Google Search Enters AI Mode: Pichai’s Vision of a Conversational Future Takes Shape
CEO Sundar Pichai was recently on the All In podcast, and the big question came up whether Google is being disrupted by ChatGPT, Perplexity, and other AI-native tools that are rapidly eating into traditional search behavior. Pichai didn’t seem rattled at all. His take was that disruption isn’t inevitable unless you ignore it.
He sees it more as a shift, one that Google is actively adapting to rather than resisting. And the numbers show they’re already moving. Over 1.5 billion users have engaged with Gemini-powered AI overviews inside Google Search.
These aren’t just summaries or snippets.
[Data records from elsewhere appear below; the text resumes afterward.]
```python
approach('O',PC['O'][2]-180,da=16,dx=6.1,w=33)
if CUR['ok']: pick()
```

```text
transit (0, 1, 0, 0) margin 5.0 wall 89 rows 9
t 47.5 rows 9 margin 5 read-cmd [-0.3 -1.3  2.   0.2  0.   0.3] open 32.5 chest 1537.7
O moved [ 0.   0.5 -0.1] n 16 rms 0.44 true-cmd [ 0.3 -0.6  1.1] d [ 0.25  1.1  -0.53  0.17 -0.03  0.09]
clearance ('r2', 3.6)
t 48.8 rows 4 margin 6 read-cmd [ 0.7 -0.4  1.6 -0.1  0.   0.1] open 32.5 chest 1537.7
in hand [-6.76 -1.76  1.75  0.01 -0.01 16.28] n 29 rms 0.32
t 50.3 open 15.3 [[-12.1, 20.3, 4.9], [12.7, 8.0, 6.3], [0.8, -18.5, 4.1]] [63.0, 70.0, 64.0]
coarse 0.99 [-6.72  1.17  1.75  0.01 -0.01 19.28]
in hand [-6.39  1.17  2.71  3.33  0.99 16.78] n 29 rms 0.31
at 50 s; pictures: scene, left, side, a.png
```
It’s an AI layer baked directly into search results, designed to give more context, answer follow-up questions, and reduce the need to click through multiple pages. It’s a way to keep users in Google’s ecosystem while still giving them something closer to an AI chat experience.
But they’re not stopping there. Google is preparing to launch something called AI Mode, which will turn Search into a full-on conversational experience. It’s not just query and result anymore.
You’ll be able to ask a question, get a response, follow up with more context, refine your query, and get deeper answers, all inside the Search interface. Basically, it turns Search into a Gemini-powered assistant with memory across turns. And this isn’t some distant roadmap item.
The Battle for the Smartest Agent: Google, Apple, OpenAI, and Anthropic Redraw the AI Map
It’s already been confirmed and will be showcased in more detail at Google I slash O. That said, Google’s position isn’t bulletproof. Apple recently signaled it may replace Google Search in Safari with a more AI-native system, possibly its own or powered by another provider like OpenAI. That kind of move could hit Google hard, especially on mobile, where Safari holds massive market share.
The moment that news surfaced, Google’s stock took a noticeable hit. Investors clearly understand what’s at stake here. Still, Pichai isn’t new to these shifts.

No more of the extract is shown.